La Commission européenne a dévoilé hier une série de règles relatives à l’utilisation de l’intelligence artificielle. Cette liste élaborée par un comité d’experts indépendants, s’inscrit dans le cadre d’une stratégie pour placer l’Europe au premier plan de l’IA. Cette ambition nécessite ainsi un cadre pour que la dimension éthique soit respectée, arguant que les « citoyens devraient avoir un contrôle total sur leurs propres données« . Les lignes directrices de l’UE se basent sur trois composantes.
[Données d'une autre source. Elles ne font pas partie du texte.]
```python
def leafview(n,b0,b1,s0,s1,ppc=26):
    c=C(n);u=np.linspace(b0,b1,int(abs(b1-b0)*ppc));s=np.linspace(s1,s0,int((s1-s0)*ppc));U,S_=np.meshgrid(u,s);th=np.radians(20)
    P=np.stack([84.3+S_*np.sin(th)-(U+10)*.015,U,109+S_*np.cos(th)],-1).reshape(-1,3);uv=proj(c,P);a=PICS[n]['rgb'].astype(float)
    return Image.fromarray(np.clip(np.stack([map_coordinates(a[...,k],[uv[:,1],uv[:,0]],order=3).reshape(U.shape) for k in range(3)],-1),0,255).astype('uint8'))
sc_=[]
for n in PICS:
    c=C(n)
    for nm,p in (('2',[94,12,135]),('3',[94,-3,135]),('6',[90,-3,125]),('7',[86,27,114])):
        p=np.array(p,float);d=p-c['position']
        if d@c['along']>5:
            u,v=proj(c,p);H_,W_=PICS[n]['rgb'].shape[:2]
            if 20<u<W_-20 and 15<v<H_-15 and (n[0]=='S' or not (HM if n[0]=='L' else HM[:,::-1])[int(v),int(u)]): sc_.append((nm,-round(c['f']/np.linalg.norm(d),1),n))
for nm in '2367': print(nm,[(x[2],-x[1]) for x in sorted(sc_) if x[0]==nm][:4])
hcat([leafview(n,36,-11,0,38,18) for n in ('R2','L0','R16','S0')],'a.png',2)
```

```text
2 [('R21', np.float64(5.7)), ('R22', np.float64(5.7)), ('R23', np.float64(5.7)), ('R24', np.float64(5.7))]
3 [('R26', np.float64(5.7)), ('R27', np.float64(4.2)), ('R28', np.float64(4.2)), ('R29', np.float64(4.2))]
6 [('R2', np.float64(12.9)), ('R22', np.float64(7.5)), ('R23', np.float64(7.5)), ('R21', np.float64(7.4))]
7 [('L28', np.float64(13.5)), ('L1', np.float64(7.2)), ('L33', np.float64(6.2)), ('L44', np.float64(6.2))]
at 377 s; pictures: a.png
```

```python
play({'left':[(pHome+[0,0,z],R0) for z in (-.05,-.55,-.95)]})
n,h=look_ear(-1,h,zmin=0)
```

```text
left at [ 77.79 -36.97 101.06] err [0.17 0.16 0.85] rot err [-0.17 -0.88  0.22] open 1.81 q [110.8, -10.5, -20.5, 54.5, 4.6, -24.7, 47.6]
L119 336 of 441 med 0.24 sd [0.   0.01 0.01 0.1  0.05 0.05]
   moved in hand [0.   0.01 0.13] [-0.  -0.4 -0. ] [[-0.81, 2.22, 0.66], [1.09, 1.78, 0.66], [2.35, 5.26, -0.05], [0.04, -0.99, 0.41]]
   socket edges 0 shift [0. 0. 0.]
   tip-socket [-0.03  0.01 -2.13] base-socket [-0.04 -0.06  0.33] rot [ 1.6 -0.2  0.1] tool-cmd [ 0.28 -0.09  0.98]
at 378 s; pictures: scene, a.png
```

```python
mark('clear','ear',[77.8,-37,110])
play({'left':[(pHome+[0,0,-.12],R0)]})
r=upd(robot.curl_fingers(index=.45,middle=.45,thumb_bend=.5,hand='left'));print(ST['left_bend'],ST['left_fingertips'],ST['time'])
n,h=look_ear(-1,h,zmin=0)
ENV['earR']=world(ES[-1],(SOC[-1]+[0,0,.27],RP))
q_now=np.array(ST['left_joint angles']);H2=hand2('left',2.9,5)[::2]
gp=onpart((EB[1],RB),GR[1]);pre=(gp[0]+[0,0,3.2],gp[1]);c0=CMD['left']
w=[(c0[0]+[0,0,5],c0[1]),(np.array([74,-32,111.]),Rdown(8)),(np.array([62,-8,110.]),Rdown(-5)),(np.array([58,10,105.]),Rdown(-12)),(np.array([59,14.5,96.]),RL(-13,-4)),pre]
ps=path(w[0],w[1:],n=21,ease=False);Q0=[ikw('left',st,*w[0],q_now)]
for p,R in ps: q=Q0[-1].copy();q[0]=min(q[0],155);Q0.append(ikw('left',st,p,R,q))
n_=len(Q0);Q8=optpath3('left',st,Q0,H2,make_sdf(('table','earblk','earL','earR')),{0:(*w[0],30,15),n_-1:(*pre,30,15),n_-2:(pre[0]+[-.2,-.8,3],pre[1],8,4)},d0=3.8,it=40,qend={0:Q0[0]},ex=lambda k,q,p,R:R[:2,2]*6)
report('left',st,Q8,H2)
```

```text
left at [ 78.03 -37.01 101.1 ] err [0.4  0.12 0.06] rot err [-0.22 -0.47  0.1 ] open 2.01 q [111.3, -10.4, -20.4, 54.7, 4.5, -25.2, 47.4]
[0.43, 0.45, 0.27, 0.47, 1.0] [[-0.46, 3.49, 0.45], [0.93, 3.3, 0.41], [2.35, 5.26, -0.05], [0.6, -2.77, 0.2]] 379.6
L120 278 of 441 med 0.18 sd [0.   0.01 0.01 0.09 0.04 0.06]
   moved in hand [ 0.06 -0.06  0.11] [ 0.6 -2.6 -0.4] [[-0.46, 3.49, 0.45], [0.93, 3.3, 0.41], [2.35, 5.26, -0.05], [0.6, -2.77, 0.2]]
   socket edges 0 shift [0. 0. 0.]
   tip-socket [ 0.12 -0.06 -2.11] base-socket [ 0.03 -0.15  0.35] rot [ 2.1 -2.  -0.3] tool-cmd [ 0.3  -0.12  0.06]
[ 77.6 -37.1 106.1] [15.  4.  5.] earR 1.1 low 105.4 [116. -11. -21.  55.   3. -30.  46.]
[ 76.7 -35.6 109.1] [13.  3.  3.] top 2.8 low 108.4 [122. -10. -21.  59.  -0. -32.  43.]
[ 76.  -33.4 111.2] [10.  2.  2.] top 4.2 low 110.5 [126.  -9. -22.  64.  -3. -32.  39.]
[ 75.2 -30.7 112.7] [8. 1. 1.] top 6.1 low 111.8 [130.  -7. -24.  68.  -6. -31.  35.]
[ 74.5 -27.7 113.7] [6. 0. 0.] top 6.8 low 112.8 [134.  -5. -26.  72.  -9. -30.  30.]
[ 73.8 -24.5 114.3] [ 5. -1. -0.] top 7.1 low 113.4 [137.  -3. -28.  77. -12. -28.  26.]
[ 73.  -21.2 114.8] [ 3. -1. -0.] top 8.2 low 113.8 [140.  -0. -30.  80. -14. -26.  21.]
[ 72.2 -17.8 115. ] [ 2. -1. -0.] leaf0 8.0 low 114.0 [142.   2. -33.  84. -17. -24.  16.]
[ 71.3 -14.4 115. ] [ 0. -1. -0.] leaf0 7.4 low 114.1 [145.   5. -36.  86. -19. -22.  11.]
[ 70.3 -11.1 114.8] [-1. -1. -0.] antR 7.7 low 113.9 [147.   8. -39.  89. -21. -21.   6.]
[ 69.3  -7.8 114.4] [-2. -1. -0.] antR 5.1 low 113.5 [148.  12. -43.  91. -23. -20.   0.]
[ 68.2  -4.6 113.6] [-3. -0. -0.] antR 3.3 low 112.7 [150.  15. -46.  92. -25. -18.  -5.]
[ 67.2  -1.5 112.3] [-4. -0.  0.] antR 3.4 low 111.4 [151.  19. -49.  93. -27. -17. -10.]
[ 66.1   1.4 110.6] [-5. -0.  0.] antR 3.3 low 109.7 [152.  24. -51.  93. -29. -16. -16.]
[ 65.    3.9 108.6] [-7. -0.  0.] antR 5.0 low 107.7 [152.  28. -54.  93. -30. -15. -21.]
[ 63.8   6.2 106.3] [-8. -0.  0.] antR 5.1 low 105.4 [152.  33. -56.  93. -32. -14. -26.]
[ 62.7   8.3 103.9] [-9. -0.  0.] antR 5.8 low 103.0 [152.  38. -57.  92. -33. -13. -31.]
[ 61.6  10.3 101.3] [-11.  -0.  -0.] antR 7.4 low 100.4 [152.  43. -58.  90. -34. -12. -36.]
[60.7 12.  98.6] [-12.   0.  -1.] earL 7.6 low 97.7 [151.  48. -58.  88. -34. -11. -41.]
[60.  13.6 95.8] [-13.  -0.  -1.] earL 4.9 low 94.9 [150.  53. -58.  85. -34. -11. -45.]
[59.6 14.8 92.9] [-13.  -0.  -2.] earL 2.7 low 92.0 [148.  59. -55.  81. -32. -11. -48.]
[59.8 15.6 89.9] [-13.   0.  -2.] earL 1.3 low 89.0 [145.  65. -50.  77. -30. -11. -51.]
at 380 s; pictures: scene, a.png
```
Elle doit dans un premier temps se conformer à la législation en vigueur (en matière de confidentialité des données), elle doit respecter un certain nombre de principes éthiques tels que la diversité ainsi que le « bien-être de la société et l’environnement« . Enfin, elle doit intégrer le principe de transparence afin d’éviter tout impact négatif sur la société.

 

A ce titre, les experts ont rappelé l’importance du facteur “humain” qui doit rester au cœur des technologies liées à l’IA. Celles-ci doivent donc préserver les droits fondamentaux. Cette feuille de route doit guider l’industrie, les instituts de recherche et les autorités publiques dans la pratique. Dans cette perspective, la multinationale IBM, spécialisée dans les services informatiques, s’est engagée à mettre en oeuvre ses lignes directrices. Elle avait d’ailleurs participé à leur élaboration au côté des experts.  

 

L’IA éthique

 

La proposition relative à l’IA éthique est une proposition gagnant-gagnant qui peut devenir un avantage concurrentiel pour l’Europe, en lui permettant de devenir le chef de file d’une IA axée sur le facteur humain, en laquelle les citoyens ont confiance”, a ainsi rappelé Andrus Ansip, vice-président pour le marché unique numérique à la Commission européenne. Le plan présenté en avril à Bruxelles qui intègre ces règles éthiques a plus largement pour objectif d’augmenter les investissements publics et privés de manière à ce qu’ils atteignent au moins 20 milliards d’euros par an au cours de la prochaine décennie. Le but étant d’accroître le volume des données disponibles et ainsi de de rattraper des puissances mondiales telles que les Etats-Unis ou la Chine, qui a annoncé en 2017 un plan d’investissement public de 22 milliards de dollars (18 milliards d’euros) d’ici à 2020.